於是,他以人工手法,以數支針頭滴管製造「人工雨」,再將捏塑完成的作品放在底下,進行「侵蝕」加工,透過作品的殘破毀損帶來強烈的視覺衝擊,提出「真如所見還是美化包裝的人格」、「在親身經歷中看見部落文化的善惡之面」的反思。
雷斌也在創作中注入了「憤怒」,「膨風效應」系列二「文化解離後的虛實表象」,將做好的6件陶壺一一擊碎。他請求祖靈祖先們眾靈們的寬恕,為傳遞訊息,這是不得為而之,他再將破碎的陶壺撿拾埋進土堆裡,透過這件類似考古遺跡的作品,雷斌大聲問:「文化復振運動要如何才能落實所謂的永續呢?」
融合現代創作 彰顯傳統藝術的文化價值
雷斌認為,傳統藝術具有高度珍貴的文化價值,他提出批判說:「即便是一件傳統排灣古陶壺作品,創作者即是生活在現在的當代人,用的現在的思維與美感進行創作,為什麼不是當代藝術?!」
雷斌因為在古陶壺工藝上的復興與創作,於2022年獲頒「傳統工藝-三地門鄉排灣族陶壺文化保存者」,是唯一獲頒該項目榮譽者。
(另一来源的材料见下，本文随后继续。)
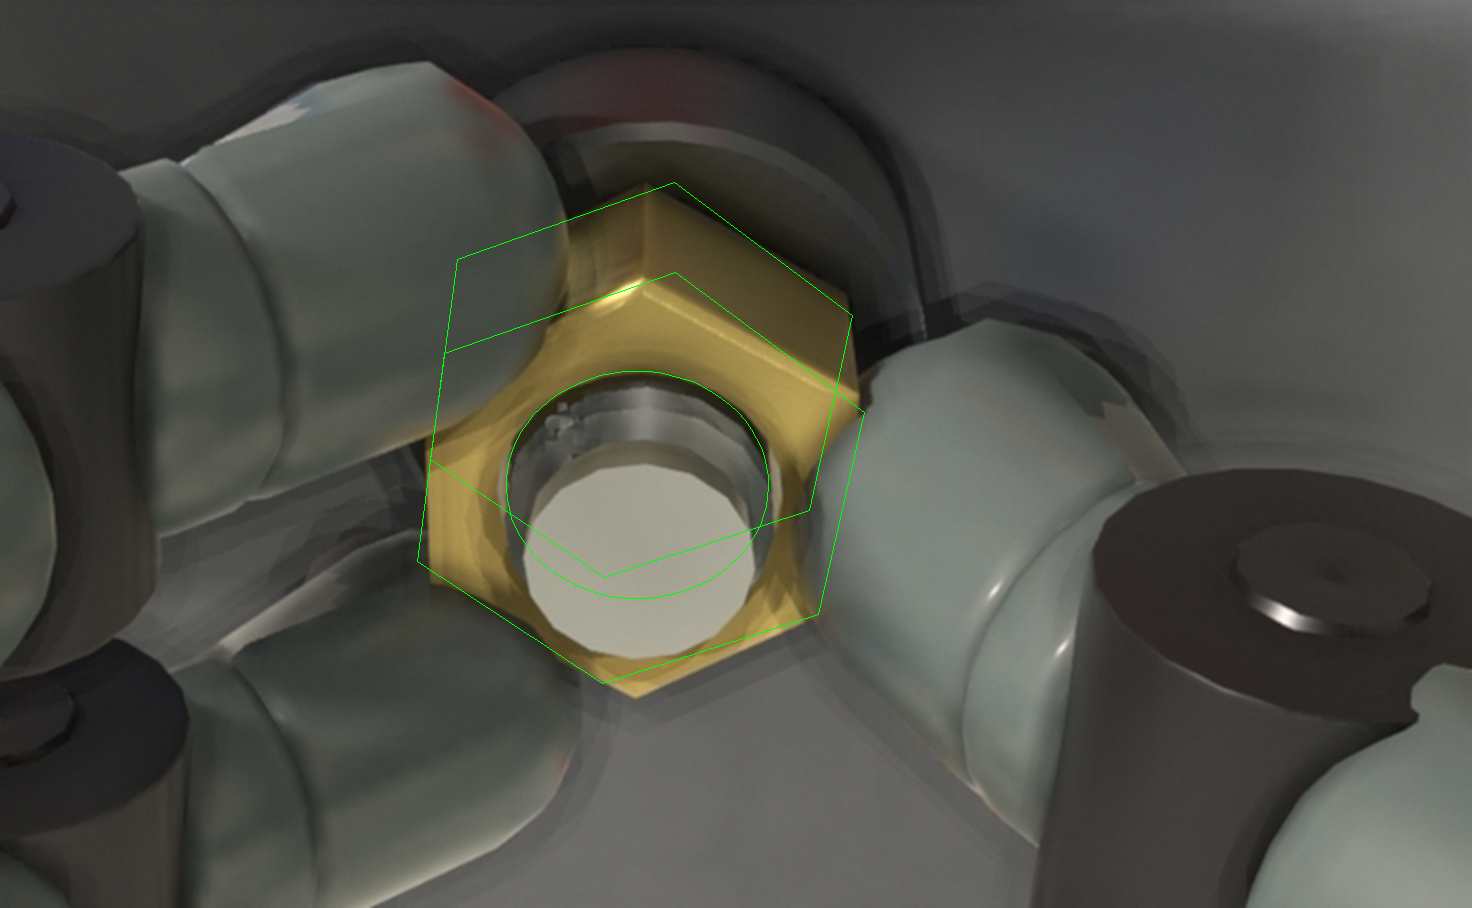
拿著證書,他想起2005年投入排灣陶壺研究與創作前曾做的一個夢回憶著說:「夢裡我沿著山稜線往前行,巧遇到一隻頂著巨大鹿角的公鹿,我害怕的往後退,但公鹿炯炯有神的目光對視跟我說:『孩子,不要怕,我有東西要交付給你。』只見公鹿把鹿角插到泥地裡,用力扭開了鹿角,並抬起頭接著說,這鹿角拿回去......。」因為夢境太過清晰,雷斌醒來後,曾詢問部落耆老,耆老嚴肅地告訴他,祖靈交付給你一個使命,你必須要去完成。
望著滿室的陶壺創作,雷斌說:「我想祖靈要我做的就是把排灣族的陶壺文化找回來吧!」一個個以傳統技藝創作的陶壺,被賦予當代的靈魂,記載部落文化與時代變遷所觀察之下的新生命,就這樣繼續在歲月河流世代傳承。